Spiritually Connected
Ephesians 2:10-18
Stephen Arterburn and Bill Farrel tell the story of a small boy pleading with his parents for the gifts he wants for Christmas and when he doesn’t think he’s getting anywhere writes a letter to God about the Christmas presents he wanted. "I've been good for six months now," he wrote. After a moment's reflection, he crossed out "six months" and wrote "three." After a pause he changed that to "two weeks." There was another pause and another erasure. Finally, the boy got up from the table and went over to the little nativity scene that had the figures of Mary and Joseph. He picked up the figure of Mary and went back to his writing and started again: "Dear God, if ever you want to see your mother again ..." Have you ever had difficulty connecting with God, let alone the other people in your life? In this series, we’re going to talk about getting connected spiritually. But what does that mean? What we’re going to find is that you can’t separate one from the other. We connect with God and through that relationship learn how to and are empowered to connect with others. Life is all about relationships.
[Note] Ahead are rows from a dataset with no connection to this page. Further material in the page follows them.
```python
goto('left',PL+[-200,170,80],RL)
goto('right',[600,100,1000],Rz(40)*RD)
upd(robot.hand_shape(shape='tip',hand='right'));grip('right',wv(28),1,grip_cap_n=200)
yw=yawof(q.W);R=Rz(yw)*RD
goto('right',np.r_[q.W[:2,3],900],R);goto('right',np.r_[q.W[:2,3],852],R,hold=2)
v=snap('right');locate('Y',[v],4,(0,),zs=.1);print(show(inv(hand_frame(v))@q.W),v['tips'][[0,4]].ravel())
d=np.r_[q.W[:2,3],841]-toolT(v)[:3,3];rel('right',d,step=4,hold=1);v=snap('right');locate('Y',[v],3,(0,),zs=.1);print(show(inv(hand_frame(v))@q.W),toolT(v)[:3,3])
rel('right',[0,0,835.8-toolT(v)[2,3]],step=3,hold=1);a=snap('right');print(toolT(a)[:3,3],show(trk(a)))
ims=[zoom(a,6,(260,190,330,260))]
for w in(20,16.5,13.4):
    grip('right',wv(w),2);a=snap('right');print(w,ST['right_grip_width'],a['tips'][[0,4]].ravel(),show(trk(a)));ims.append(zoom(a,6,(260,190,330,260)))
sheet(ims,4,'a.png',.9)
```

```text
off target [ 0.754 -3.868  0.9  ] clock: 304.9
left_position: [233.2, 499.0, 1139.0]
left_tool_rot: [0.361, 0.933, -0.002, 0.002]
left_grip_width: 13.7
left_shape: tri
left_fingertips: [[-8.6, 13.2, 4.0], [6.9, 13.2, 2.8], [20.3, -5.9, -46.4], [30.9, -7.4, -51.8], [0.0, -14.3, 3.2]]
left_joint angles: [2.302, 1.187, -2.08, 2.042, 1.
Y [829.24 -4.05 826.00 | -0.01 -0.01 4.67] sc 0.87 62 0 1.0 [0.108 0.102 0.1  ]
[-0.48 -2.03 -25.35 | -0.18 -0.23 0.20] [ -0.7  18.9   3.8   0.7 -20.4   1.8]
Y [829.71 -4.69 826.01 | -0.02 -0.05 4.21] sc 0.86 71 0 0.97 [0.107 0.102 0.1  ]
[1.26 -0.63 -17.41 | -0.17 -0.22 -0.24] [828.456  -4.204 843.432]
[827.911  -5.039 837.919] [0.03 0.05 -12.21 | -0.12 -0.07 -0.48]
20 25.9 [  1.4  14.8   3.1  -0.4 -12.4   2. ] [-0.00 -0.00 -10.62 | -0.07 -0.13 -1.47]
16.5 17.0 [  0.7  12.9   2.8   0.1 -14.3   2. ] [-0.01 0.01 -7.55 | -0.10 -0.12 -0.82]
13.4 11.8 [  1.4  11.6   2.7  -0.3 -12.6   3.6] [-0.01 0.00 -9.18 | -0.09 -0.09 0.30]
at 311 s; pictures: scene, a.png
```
In fact, we’re made for connection. Why? Because we’re created in the image of God, who is a relational God, and more than anything wants to have a personal relationship with you. We need healthy connections in your life. We have never been more connected. No matter what happens in the world, we hear about it now within seconds. Bombs drop in Gaza or Apple releases a new iPhone or iWatch and we know about it almost instantaneously. Companies are laying billions of miles of fiber optics. We can talk, text, or Facetime with anyone, anwhere in the world. But despite the fact that the world is more connected than ever, people have never felt more disconnected. In fact, Gallop polls have found that Americans have never been lonelier. We’re so busy, so overcommitted and so rushed that we have lost the time and ability to make vital connections in life, with God and with others. Close friends in our lives have been replaced with acquaintances. One recent study found that over half of all Americans don’t even know their neighbor’s names. Human beings are not made for isolation. Without connection, we die or go crazy. Studies have found that in orphanages where there is not enough physical contact with babies, there is a mortality rate of up to 40%. Mississippi has actually ended solitary confinement in prison because it’s now considered cruel and unusual punishment. Close connections to God and other people are the key to a healthy and happy life.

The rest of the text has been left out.